That is something I always find myself telling myself, when I'm too lazy to take a picture at the moment. It's something that I'm always struggling with.
This morning while I was getting ready to leave the house I looked out into the backyard, and saw this amazing scene before me. There was lots of moisture from steady drizzle the past few days, so this morning there was a lot of fog. It wasn't just that thick fog that blankets everything either...it was that dramatic type of fog that you always see in the best pictures. The rolling fog that affects light in a way that only it can. So, as I said, I looked out my slider doors into the backyard, and witnessed this awesome scene of the fog rolling across the mountains in the back, and wrapping around these old tankers from a long abandoned railroad line, and I found myself saying aloud "Eh, I'll get it next time...". And I actually stopped and mentally reprimanded myself because there IS no next time, there never is.

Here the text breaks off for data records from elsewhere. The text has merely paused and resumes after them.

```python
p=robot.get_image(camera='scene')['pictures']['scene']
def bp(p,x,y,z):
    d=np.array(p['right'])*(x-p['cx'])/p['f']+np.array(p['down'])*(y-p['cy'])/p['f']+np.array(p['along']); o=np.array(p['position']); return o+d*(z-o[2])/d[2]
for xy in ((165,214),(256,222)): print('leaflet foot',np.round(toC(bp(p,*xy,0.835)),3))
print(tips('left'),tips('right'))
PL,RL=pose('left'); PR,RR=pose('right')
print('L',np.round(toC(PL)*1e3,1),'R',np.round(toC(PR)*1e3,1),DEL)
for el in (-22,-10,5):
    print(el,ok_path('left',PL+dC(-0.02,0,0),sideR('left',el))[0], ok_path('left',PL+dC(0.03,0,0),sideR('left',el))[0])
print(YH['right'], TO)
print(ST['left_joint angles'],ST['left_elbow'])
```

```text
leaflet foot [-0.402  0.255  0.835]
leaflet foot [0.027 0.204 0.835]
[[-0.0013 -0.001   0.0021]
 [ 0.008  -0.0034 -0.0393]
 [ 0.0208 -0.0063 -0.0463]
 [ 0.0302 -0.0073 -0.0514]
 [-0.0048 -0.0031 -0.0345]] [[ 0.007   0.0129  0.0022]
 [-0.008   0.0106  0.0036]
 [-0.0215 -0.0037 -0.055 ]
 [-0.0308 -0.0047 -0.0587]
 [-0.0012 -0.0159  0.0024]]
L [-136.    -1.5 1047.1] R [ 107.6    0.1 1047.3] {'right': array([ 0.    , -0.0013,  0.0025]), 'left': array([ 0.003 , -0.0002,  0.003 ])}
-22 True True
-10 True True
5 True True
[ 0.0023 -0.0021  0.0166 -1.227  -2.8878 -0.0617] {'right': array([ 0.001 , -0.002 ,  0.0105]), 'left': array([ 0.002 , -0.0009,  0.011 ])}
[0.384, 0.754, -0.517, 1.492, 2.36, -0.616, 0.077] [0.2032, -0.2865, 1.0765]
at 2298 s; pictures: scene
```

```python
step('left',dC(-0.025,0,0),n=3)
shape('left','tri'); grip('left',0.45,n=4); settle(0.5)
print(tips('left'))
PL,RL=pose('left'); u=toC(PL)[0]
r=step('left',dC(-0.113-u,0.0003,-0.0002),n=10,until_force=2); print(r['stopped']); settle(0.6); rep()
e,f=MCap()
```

In photography, and in any other art form actually, the moments you capture are one of a kind. This world is constantly changing, moving, evolving, devolving...So even if all factors come together again in the future, so be almost the same in your eyes as the original moment, it never is EXACTLY the same...something is always different. In my case, the fog will never be exactly as it was, the light will never be exactly as it was, and other factors within the scene may never be as it was. So I had to remind myself that as a photographer it was my obligation to capture these moments as I see them, to truly capture the feeling and the vision I had at that time. Not tomorrow, not next week, or when I so happen to notice something similar again...but, NOW.
It all ties in with what I was talking about earlier, how photography is more than just taking pictures for me, it's a tool to help myself become a better person as well, and this is one of those instances. Just like in this scenario, it is important for everyone to capture their figurative "scene" now, instead of pushing it back. Go after the things that make us happy now, not later, because later may never be. We owe it to ourselves to live out "carpe diem".